American Aquarium delivers depths of truth

BJ Barham on the band’s success and challenges

ALT-COUNTRY rockers American Aquarium return to Savannah, bringing their "Things Change" tour to the Jinx Friday, September 7.

Formed in Raleigh, North Carolina, in 2006, American Aquarium, knows the road and rock star-level rabble rousing. They’ve toured small towns and dive bars—playing as many as 300 shows a year—delivering hard charging whiskey swagger from Texas to the Carolinas, up and down the east coast and eventually to Europe.

Logging the miles, playing the shows, releasing six albums—it wasn’t until the band’s seventh release “Burn. Flicker. Die.” produced by Jason Isbell that American Aquarium garnered significant critical praise and recognition. “Burn. Flicker. Die” a dark tome about not making it in the music industry, ironically, was the album that made the band and placed them on par with the likes of Drive By Truckers, Whiskey Town and Lucero.

American Aquarium is the brainchild of writer, guitarist and front man BJ Barnham, with whom we recently had a moment to chat.

American Aquarium is currently on tour in support of its 2018 release “Things Change.” What are some of the changes that helped bring this album to life?

So much has changed! “Things Change” is the first album I’ve written sober. I got sober August 31, 2014.And I tell you, maybe it’s obvious, but being sober makes things so much clearer. The band has a new line up of players and that’s created an easier, more positive vibe in the studio and on tour. Also, I got married, bought a house, and this year my wife and I had a baby girl. Her name is Josephine Pearl. These are the kinds of changes, big changes, that make you step back, take a breath and take stock of your life, really think about who is depending on you.

The new album in general and the track “The World Is on Fire” specifically minces no words in their political bent and critique of the current social and political climate in America. The album has the potential to alienate a good portion of your fan-base. Can you share a bit about some of the artistic choices of expression on the album?

First, again, this album was written sober, and these are sobering times. And yes I eat fried chicken and like Nascar, and I’m a left-leaning Southern man. Anyone who is surprised by this hasn’t been following me, really. If fans didn’t see this coming, maybe it’s time they get sober! For me, “Things Change” isn’t a political album. It’s me writing my way out of this, writing my way into making sense of how the world got to be the way it is right now. If this album alienates some, again they haven’t really been listening. The album though will resonate with others. A trade off of sorts. Hope, hard work and perseverance are major themes woven throughout this record. At the end of the day I’m a man in search of truth, and music and writing are my tools in this pursuit.

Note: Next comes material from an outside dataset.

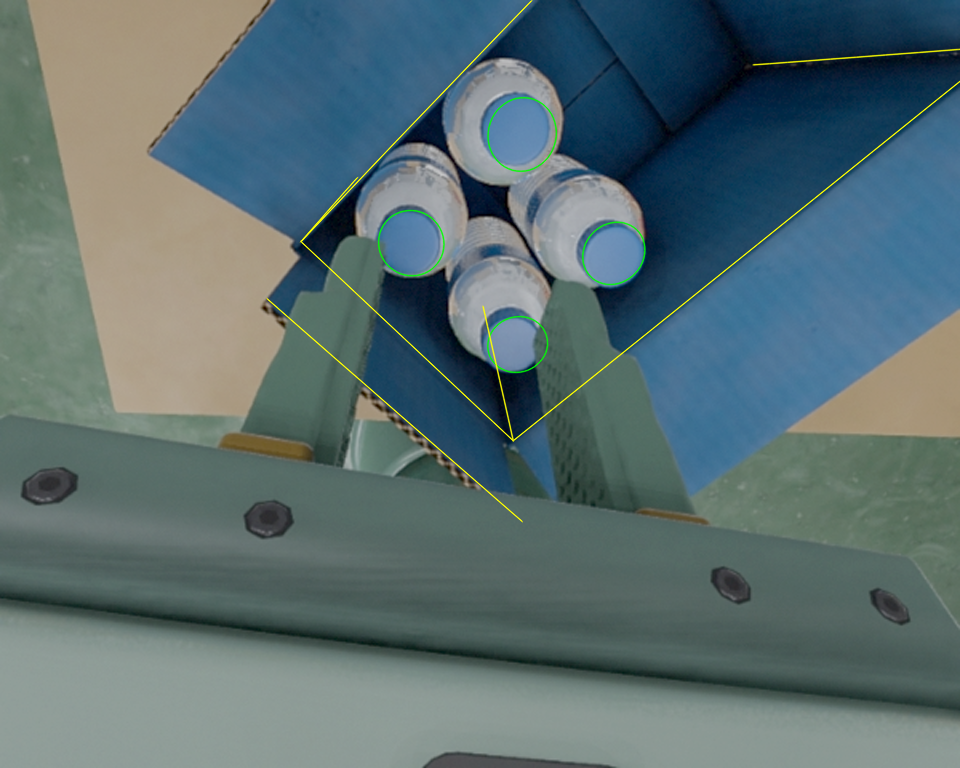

You mentioned having a baby girl, Josephine Pearl, earlier this year. How does being a father influence your approach to music and writing?

My daughter is everywhere in this record, maybe not so obvious to the listener but to me she’s in every bit of it. I wrote these songs knowing she was coming, and there’s no way being a father doesn’t affect my songwriting. Josephine Pearl is why I’m working so hard. She and my wife come on the road for 10 days at a time. My daughter is going to grow up differently from a lot of kids. She’s already been with me in nine different states, and I think that’s very important.

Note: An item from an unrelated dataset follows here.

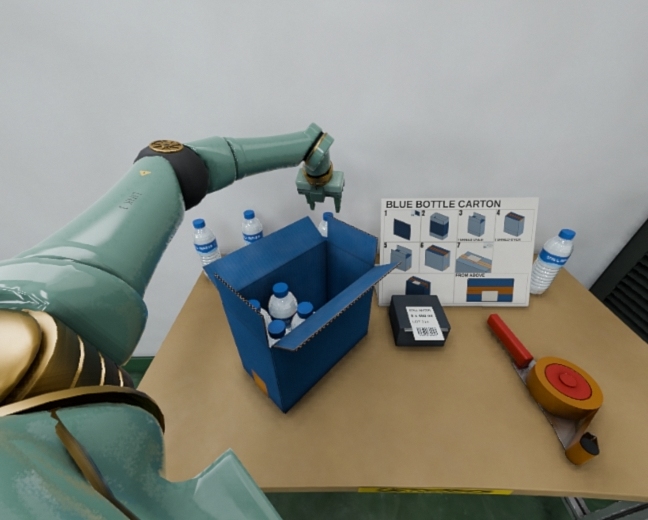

“Burn. Flicker. Die.” The band’s seventh release was intended to be the last, and you gave this great quote about that album, “It’s a record for anyone who creates art even if recognition and a stable living may never come from it.” Can you share a little bit about that turning point, or points, in which you went from anonymous toil to acknowledged sustainability?

We toured for seven years in more or less anonymity. And it was hard. And fun, yes, what I can remember. We played to drink and we drank to play. It was a lot of miles and a lot of drugs and alcohol, and so many times I thought we were close to breaking through. Before we recorded “Burn. Flicker Die.” We were all teetering on the edge from heavy partying and heavier touring. That album was intended as our swan song. Jason Isbell had just left Drive-By Truckers and offered to produce it, so we took all we had left and went to Muscles Shoals to record and let the honesty and truth of despair find us in the music. And maybe that’s what saved us, though we didn’t see it. We were resigned to the fact that this was the last one. We were finished. But the truth of those seven years of giving it our all came through in those recordings, with Jason’s guidance of course. That was a turning point, musically, professionally. Being ready to walk away from it all, you know, like nothing left to lose. And somehow the complete opposite came of it.

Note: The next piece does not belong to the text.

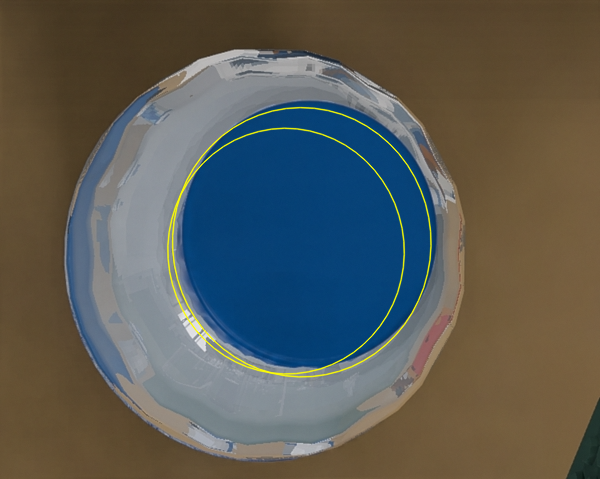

What are some of your long-term goals for your music? What kind of legacy do you want to leave in the Roots Americana canon?

My wife and daughter figure prominently these days. I want to show my daughter more than how I grew up in a little North Carolina tobacco town. What I do now is about the sustainability of my family. Truth and honesty are at the heart of that, iand so long as I focus on truth, success will come eventually. It’s like the song “The World is on Fire,” can’t give in, can’t give up. We must go boldly into the darkness and be the light.